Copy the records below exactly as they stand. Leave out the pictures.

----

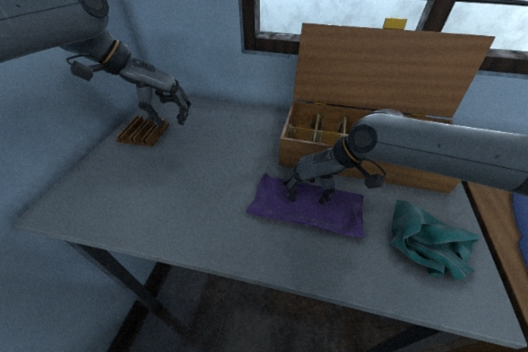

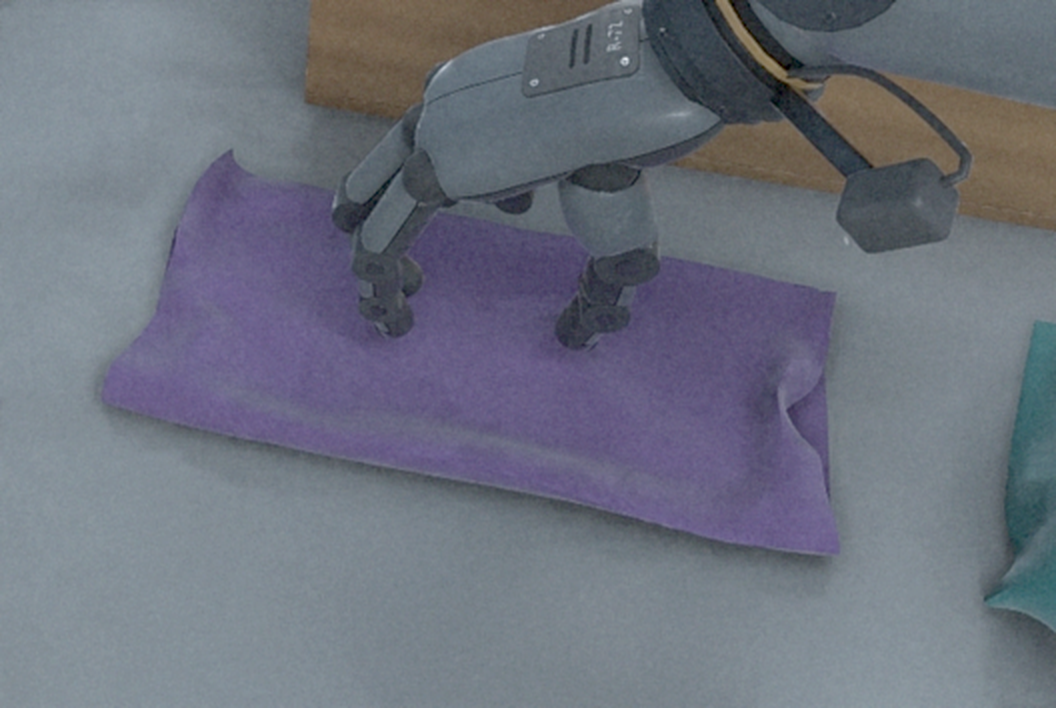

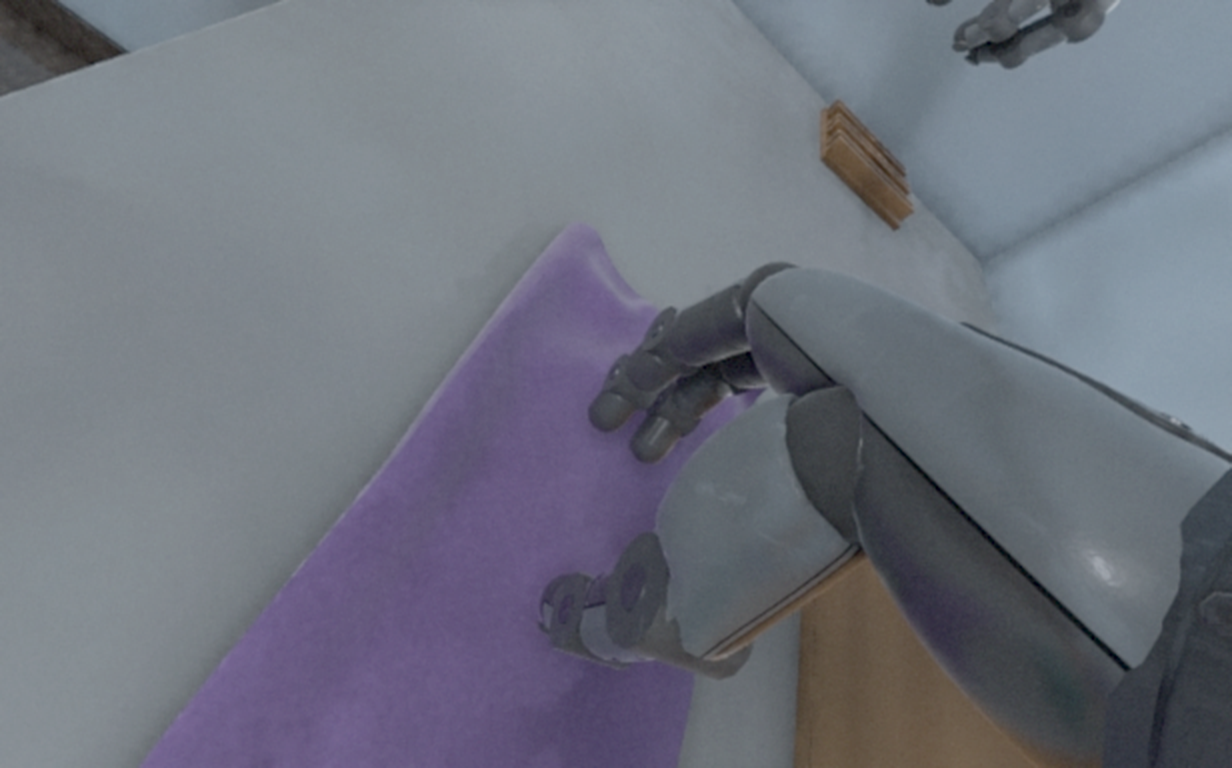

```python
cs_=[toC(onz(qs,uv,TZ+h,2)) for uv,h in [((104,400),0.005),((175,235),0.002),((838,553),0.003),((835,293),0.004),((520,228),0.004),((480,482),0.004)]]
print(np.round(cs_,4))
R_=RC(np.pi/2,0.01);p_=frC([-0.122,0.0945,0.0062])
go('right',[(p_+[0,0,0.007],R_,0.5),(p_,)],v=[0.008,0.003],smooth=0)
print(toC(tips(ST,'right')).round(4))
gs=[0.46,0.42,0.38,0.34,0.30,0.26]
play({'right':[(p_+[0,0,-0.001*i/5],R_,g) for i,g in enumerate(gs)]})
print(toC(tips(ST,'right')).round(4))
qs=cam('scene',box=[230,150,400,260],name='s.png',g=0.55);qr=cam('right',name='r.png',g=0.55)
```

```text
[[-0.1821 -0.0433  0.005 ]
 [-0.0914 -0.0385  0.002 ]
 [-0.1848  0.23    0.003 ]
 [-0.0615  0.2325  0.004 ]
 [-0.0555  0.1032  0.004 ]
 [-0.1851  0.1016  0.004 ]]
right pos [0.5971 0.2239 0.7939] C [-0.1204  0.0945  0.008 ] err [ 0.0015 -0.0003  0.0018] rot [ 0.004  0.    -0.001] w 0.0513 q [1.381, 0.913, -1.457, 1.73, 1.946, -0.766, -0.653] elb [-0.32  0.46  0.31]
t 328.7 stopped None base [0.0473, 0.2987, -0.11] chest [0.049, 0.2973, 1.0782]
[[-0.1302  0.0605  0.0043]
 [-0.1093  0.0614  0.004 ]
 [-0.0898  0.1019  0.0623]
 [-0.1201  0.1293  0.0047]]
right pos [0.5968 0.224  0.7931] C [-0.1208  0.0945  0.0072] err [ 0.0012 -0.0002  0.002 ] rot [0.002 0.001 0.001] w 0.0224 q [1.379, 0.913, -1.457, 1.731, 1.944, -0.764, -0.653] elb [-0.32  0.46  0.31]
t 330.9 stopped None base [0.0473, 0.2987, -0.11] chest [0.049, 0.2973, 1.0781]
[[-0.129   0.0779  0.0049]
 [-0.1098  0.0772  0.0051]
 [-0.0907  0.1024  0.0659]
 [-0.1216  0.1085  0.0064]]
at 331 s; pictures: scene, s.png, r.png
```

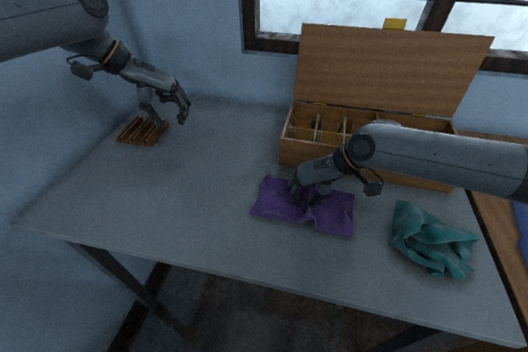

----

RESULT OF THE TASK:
```python
cs_=[toC(onz(qs,uv,TZ+h,2)) for uv,h in [((104,400),0.005),((175,235),0.002),((838,553),0.003),((835,293),0.004),((520,228),0.004),((480,482),0.004)]]
print(np.round(cs_,4))
R_=RC(np.pi/2,0.01);p_=frC([-0.122,0.0945,0.0062])
go('right',[(p_+[0,0,0.007],R_,0.5),(p_,)],v=[0.008,0.003],smooth=0)
print(toC(tips(ST,'right')).round(4))
gs=[0.46,0.42,0.38,0.34,0.30,0.26]
play({'right':[(p_+[0,0,-0.001*i/5],R_,g) for i,g in enumerate(gs)]})
print(toC(tips(ST,'right')).round(4))
qs=cam('scene',box=[230,150,400,260],name='s.png',g=0.55);qr=cam('right',name='r.png',g=0.55)
```

```text
[[-0.1821 -0.0433  0.005 ]
 [-0.0914 -0.0385  0.002 ]
 [-0.1848  0.23    0.003 ]
 [-0.0615  0.2325  0.004 ]
 [-0.0555  0.1032  0.004 ]
 [-0.1851  0.1016  0.004 ]]
right pos [0.5971 0.2239 0.7939] C [-0.1204  0.0945  0.008 ] err [ 0.0015 -0.0003  0.0018] rot [ 0.004  0.    -0.001] w 0.0513 q [1.381, 0.913, -1.457, 1.73, 1.946, -0.766, -0.653] elb [-0.32  0.46  0.31]
t 328.7 stopped None base [0.0473, 0.2987, -0.11] chest [0.049, 0.2973, 1.0782]
[[-0.1302  0.0605  0.0043]
 [-0.1093  0.0614  0.004 ]
 [-0.0898  0.1019  0.0623]
 [-0.1201  0.1293  0.0047]]
right pos [0.5968 0.224  0.7931] C [-0.1208  0.0945  0.0072] err [ 0.0012 -0.0002  0.002 ] rot [0.002 0.001 0.001] w 0.0224 q [1.379, 0.913, -1.457, 1.731, 1.944, -0.764, -0.653] elb [-0.32  0.46  0.31]
t 330.9 stopped None base [0.0473, 0.2987, -0.11] chest [0.049, 0.2973, 1.0781]
[[-0.129   0.0779  0.0049]
 [-0.1098  0.0772  0.0051]
 [-0.0907  0.1024  0.0659]
 [-0.1216  0.1085  0.0064]]
at 331 s; pictures: scene, s.png, r.png
```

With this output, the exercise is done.